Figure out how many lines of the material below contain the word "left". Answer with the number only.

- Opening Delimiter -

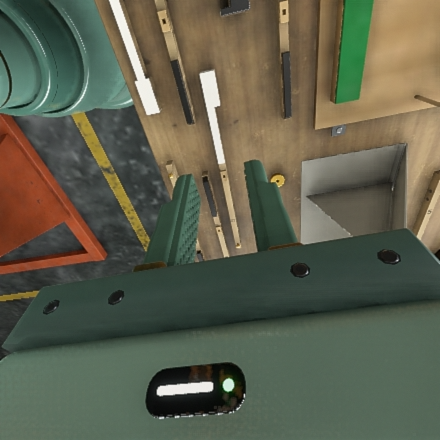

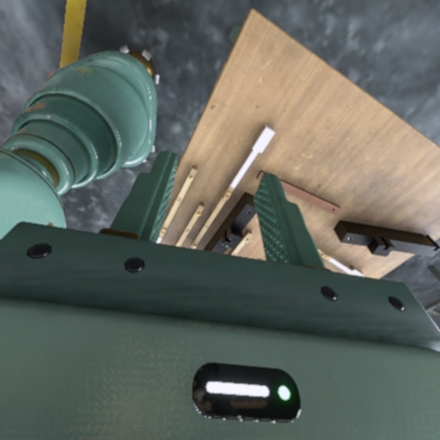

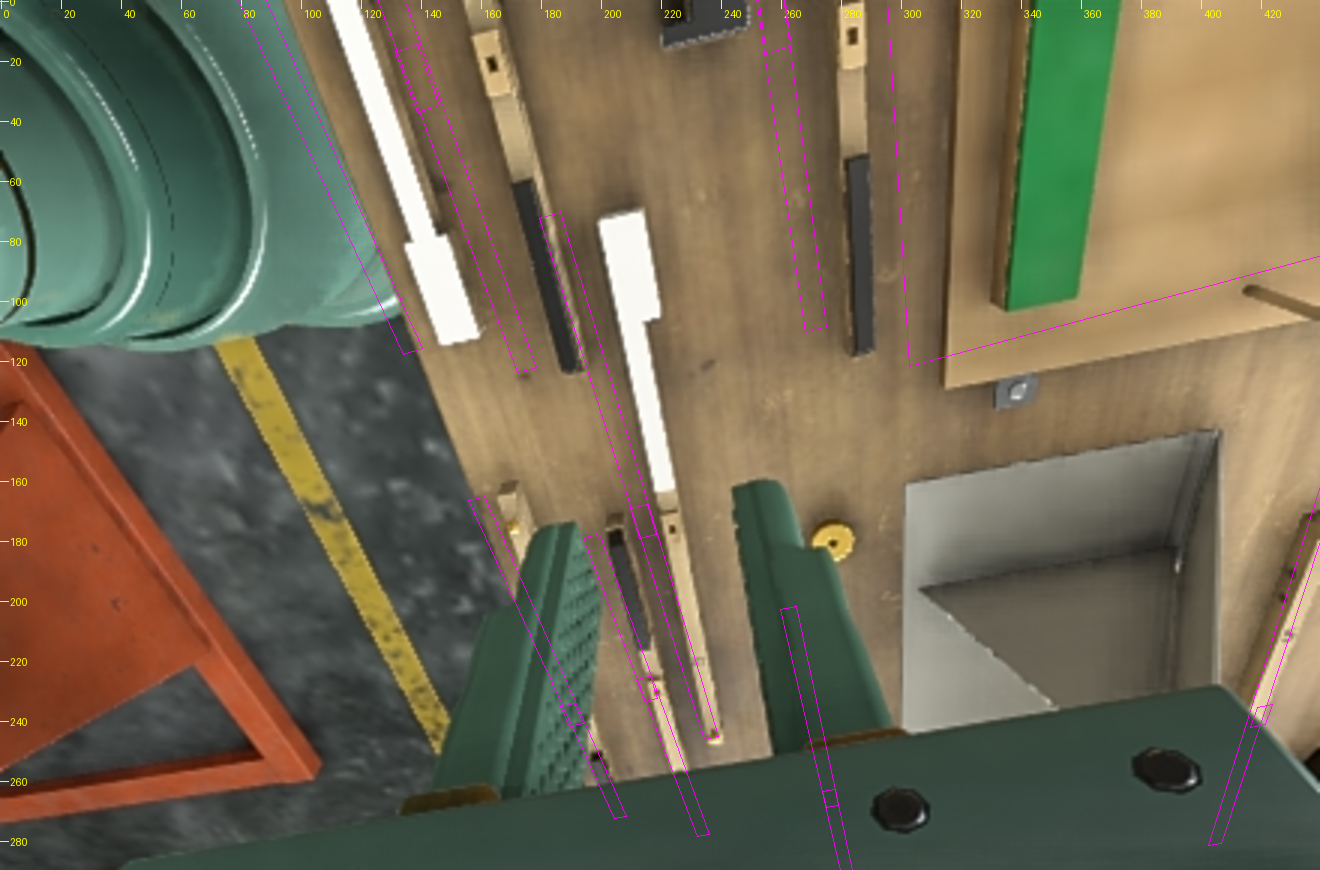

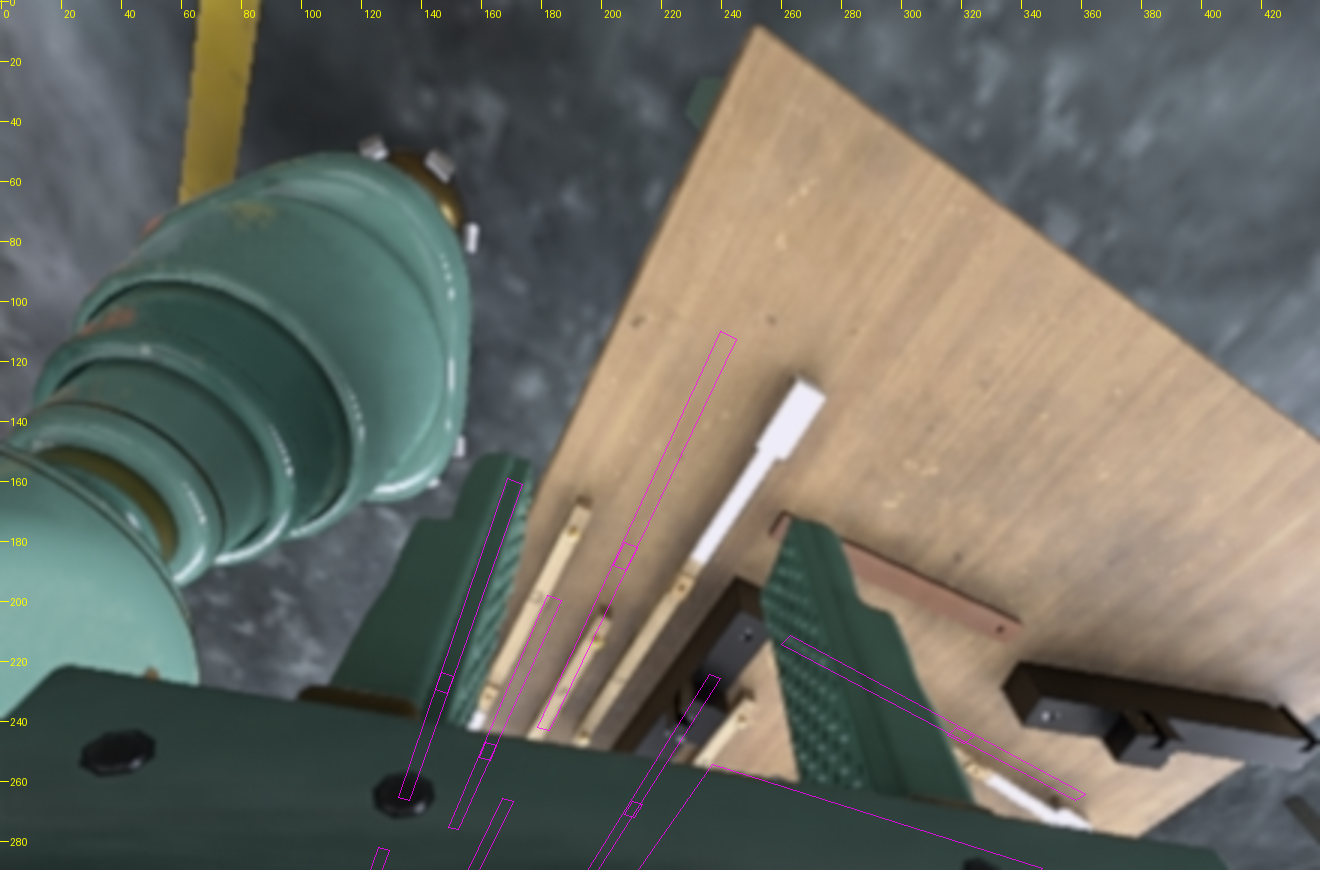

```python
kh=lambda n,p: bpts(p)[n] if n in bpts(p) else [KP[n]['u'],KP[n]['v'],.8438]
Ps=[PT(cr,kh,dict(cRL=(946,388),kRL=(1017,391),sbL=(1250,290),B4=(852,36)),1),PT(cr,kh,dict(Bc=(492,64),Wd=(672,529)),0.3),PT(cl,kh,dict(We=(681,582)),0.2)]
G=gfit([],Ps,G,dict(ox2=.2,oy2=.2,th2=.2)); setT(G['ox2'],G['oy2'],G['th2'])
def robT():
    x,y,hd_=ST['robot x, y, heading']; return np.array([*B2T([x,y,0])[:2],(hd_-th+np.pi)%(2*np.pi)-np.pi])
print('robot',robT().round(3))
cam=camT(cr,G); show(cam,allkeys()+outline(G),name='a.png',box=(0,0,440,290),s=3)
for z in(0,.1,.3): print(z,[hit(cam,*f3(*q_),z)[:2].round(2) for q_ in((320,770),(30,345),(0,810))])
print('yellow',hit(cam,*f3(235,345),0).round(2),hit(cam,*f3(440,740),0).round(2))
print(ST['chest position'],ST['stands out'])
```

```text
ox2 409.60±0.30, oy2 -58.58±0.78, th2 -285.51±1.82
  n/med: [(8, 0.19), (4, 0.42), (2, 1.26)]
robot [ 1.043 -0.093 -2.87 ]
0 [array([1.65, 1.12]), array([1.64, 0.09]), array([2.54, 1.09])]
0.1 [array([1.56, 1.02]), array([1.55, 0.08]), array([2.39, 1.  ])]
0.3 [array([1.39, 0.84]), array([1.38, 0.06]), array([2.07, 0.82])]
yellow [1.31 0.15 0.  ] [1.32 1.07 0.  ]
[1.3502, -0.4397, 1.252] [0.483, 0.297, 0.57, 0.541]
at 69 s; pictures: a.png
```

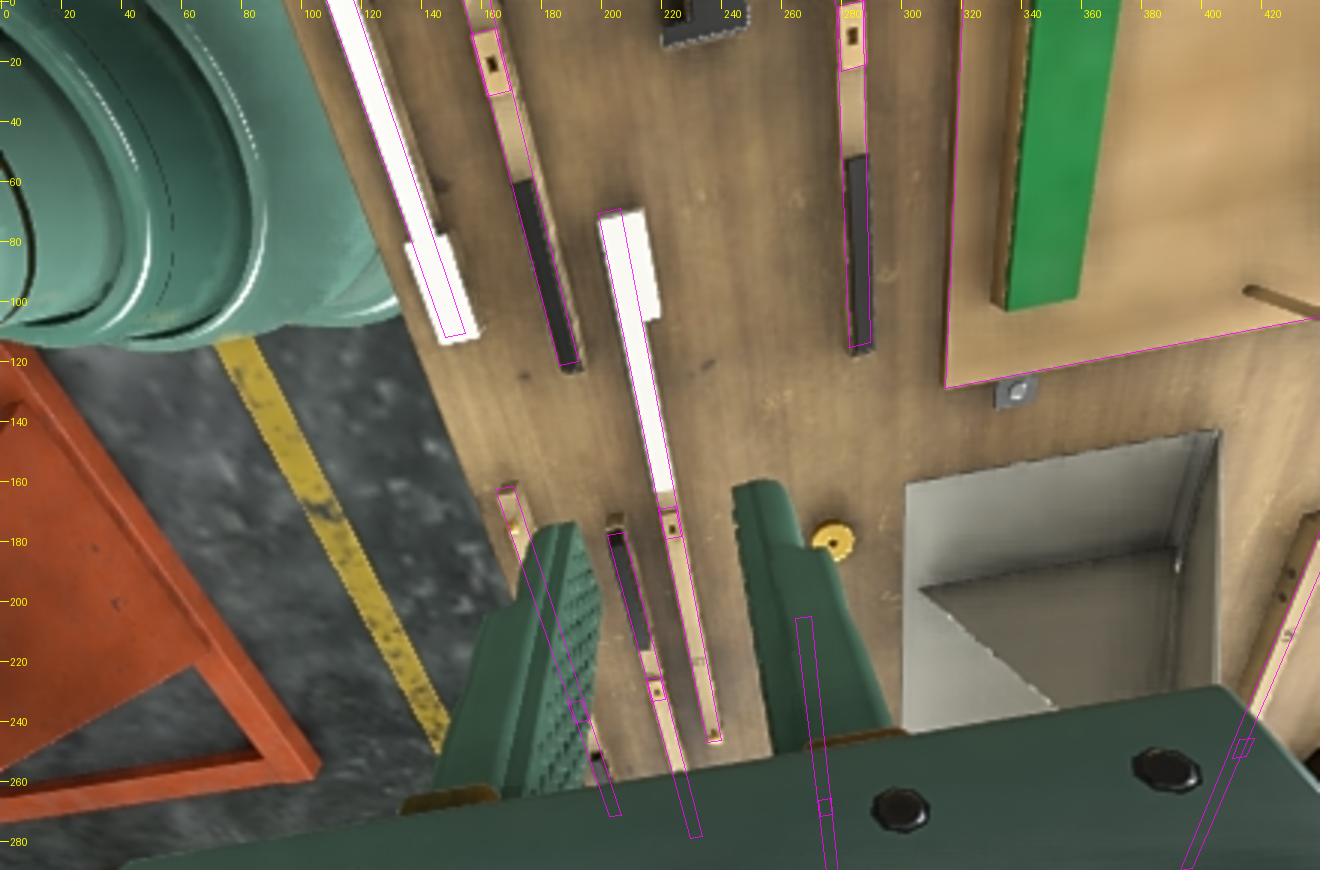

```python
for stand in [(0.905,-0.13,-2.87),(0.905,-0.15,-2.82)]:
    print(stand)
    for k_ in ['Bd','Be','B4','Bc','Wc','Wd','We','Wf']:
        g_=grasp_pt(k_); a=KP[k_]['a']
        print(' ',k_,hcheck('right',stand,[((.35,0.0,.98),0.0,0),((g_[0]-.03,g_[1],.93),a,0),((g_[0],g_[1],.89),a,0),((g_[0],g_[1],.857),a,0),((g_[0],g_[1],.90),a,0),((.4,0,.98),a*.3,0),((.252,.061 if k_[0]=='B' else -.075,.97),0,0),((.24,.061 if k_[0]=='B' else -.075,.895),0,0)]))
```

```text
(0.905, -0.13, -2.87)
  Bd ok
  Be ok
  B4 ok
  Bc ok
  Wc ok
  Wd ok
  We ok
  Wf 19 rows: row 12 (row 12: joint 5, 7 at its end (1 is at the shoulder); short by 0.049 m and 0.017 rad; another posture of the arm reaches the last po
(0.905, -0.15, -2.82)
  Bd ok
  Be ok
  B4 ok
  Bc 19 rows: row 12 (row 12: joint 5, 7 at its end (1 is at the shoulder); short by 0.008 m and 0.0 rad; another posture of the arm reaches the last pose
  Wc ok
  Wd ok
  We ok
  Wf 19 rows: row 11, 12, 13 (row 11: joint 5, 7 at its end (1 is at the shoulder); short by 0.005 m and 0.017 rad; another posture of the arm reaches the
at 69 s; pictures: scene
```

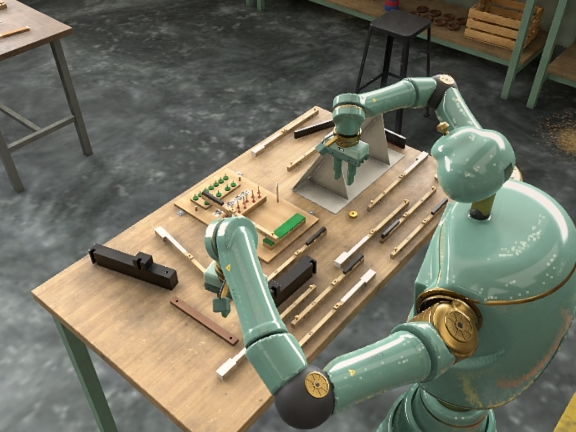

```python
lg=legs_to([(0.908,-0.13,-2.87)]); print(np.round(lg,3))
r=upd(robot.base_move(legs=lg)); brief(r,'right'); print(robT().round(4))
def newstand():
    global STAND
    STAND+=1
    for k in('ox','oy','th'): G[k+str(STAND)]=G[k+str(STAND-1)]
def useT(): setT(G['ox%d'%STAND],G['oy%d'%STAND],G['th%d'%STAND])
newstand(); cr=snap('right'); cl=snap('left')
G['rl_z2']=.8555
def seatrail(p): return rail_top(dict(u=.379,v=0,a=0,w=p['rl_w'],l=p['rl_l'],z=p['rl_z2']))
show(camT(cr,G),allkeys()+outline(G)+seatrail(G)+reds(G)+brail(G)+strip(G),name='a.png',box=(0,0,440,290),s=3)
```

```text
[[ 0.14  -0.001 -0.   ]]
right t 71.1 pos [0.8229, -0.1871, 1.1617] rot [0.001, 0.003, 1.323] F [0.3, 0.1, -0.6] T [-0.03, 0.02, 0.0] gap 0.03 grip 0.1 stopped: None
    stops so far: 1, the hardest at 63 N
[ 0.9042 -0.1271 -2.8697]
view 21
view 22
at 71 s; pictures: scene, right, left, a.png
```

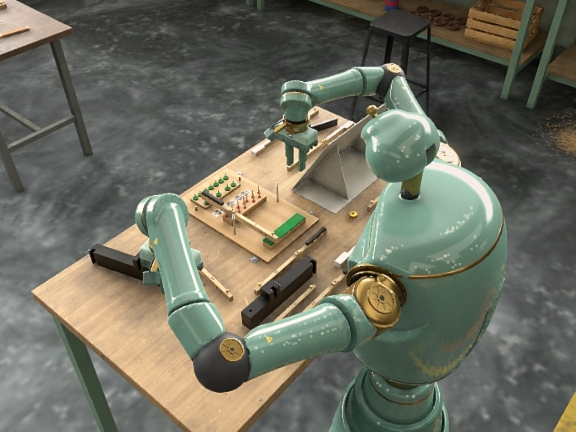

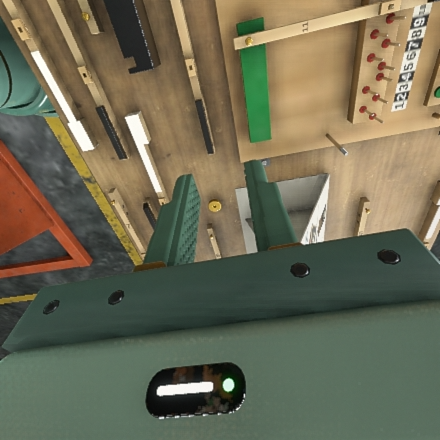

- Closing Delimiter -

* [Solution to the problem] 2